Elle se leva du lit ou elle était assise. Draco ouvrit la bouche pour répliquer mais sa fiancée ne lui en laissa pas l'occasion.
- Tu étais dans un sale état et cette réunion était primordiale alors qu'est ce que j'aurais du faire d'après toi ? Rester les bras croisé à attendre que ça se passe comme une gentille fille ? Je l'ai fais pour toi, pour te rendre service et t'éviter des ennuis.
Finissant sa tirade, elle lui tourna le dos et baissa la tête, parlant cette fois bien plus bas.
- Je n'aurais jamais cru me heurter à autant de mépris et d'ingratitude…Elle eut un petit rire pincé. Si jamais su….je me serais abstenu.
Elle reprit son téléphone et sa baguette sur la table de chevet à la vitesse de l'éclair. Malfoy tendit la main mais elle déclara :
- Je m'en vais.

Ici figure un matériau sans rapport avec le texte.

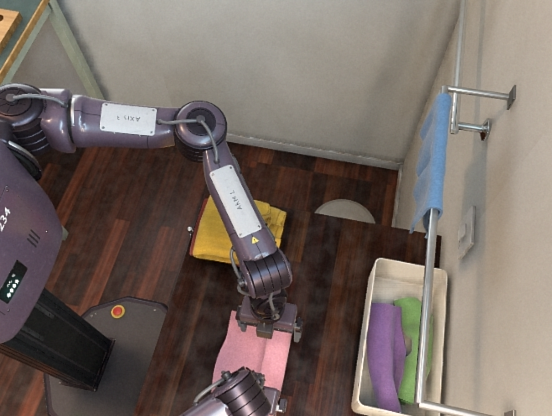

Reposes toi bien.
- Hermione attend ! Hermione !
Sourde à ses appels, elle quitta la chambre à grands pas, récupéra son sac et son manteau et sortit.
Furieux, Draco envoya valser la bouteille de potion et le verre propre qui dormait sur la table de chevet. Il s'en voulait d'être aussi emporté mais ça avait été plus fort que lui. Pourquoi fallait-il toujours quelle veille lui prouver sa supériorité ?! Il avait eu des raisons de crier alors il ne s'excuserait pas ! Un point c'est tout ! Elle était trop fière et miss-je-sais-tout ça lui servirait de leçon de faire des choses en douce. Elle reviendrait lui demander pardon il en était sur !

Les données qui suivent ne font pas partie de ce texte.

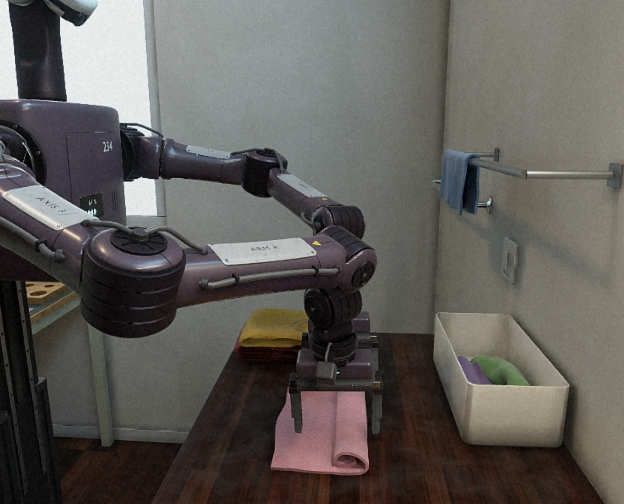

Mais, hélas, Draco déchanta vite. Il n'eut aucune nouvelle d'Hermione ni ce soir là, ni même la journée qui suivit. Ils dinaient pourtant ensemble le soir même à Malfoy Manor afin quelle soit officiellement présenté à Narcissa. Il ne lui écrirait pas le premier ! Hors de question ! Ca serait une marque de faiblesse !
Allant de mieux en mieux, il avait pu se lever de son lit pour aller dans le salon enveloppé dans son épais peignoir de chambre. Il vit sur la table basse, sa baguette ainsi que son ordinateur et ses dossiers. A son retour elle les lui avait ramenés sachant très bien à quel point monsieur tenait à son travail. Le temps c'est de l'argent s'évertuait-il à répéter. Combien de fois l'avait-elle entendu dire. Ce luxueux duplex semblait à présent bien froid sans elle…mais il ne lui écrirait pas, il avait sa fierté.